Blue Collar Pop – and How it Keeps You Down

Anybody who knows me well will know that I’m a big John Lennon fan. Indeed, Lennon, for me, is as good as anyone who’s ever committed to songwriting. A natural melodist with sharp lyrics (though his early-Beatles stuff may not have realised this as well as his later work with the fabs or his solo stuff), Lennon was the conscience of popular music in many ways.

Working Class Hero, perhaps Lennon’s greatest lyric, highlights exactly what I’m saying. Working with a simple harmonic movement (Am, G throughout), Lennon adds in the hammer-on on the d string for a melodic touch and the vocal melody to the track is very engaging. Besides this though, as has been said, the lyric is its most engaging feature. As a polemic which actually holds its audience (the working class) to account and tells them that they are their own worst enemy by allowing themselves to be “doped with religion, sex and TV” and thinking they’re “so clever and classless and free”, Lennon’s song tells them exactly why their plight is so.

Lennon

Lennon never shied away from anything – war, love, hate, cold turkey – but by pointing out the problem instead of just venerating a lifestyle which keeps the working classes down he pulled something off which many do not: he gave his subjects a solution i.e. stop being doped by these identity forces and react.

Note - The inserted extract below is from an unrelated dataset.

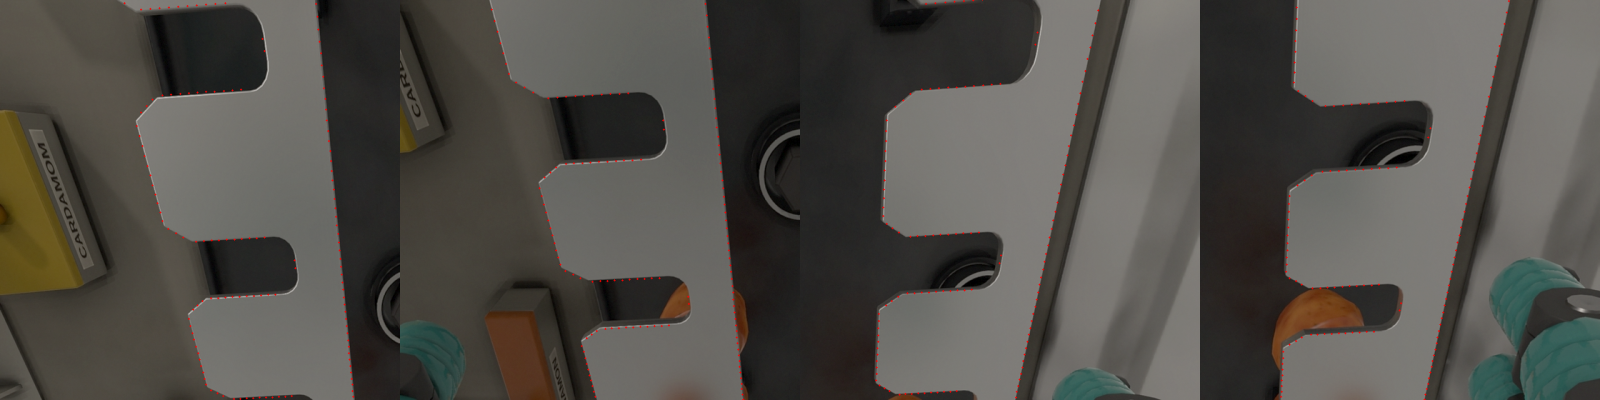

Many other lyricists, whom when depicting the plight of the working class, miss out on this. For instance (and as much as I love his music and lyrics), Bruce Springsteen’s poor, polemicist posturing gives many working class Americans a hero and a champion, but he is often somebody who champions their way of life by just saying he is a blue collar guy. Springsteen, however, does “stick it to the man” in many ways and therefore is merely the tip of the iceberg and far less of a problem than others.


This one both contradicts and backs-up my point – just listen! It’s a great tune too.

The real problem comes from bands and artists such as Oasis, The Streets and The Enemy whom all promote a working class ideal and aesthetic in their song lyrics without ever pointing out that monetary hierarchy is succinctly unfair and that forces beyond them are keeping them down (like millionaire pop stars giving them identifiable working class heroes, for example). O.K. then, “day-by-day there’s a man in a suit who’s gonna’ make you pay” in Oasis could be argued to go some way, but it still misses the point really. The Streets and their “total result of a holiday” and The Enemy’s resignation that “we’ll live and die in these towns” absolutely vindicate my point. Through promoting the blue collar hardships as something to be proud of, these artists manage to, in fact, keep the working class down.

The Streets’ Mike Skinner

Maybe as good a place as any to look is Morrissey and, subsequently (given that Moz may be his biggest fan), some of the poetry of John Betjeman. Along with Lennon’s Working Class Hero, Morrissey’s scorn in the line ” a double bed and a stalwart lover for sure, these are the riches of the poor” and Betjeman’s downright indictment, particularly in Slough, one of his most famous poems, provide a chance for introspection within the working class. Sadly, the “jumped-up pantry boy, who never knew his place” may never realise this, because while it was being explained to him he merely said “shut up, Dry Your Eyes Mate‘s on”.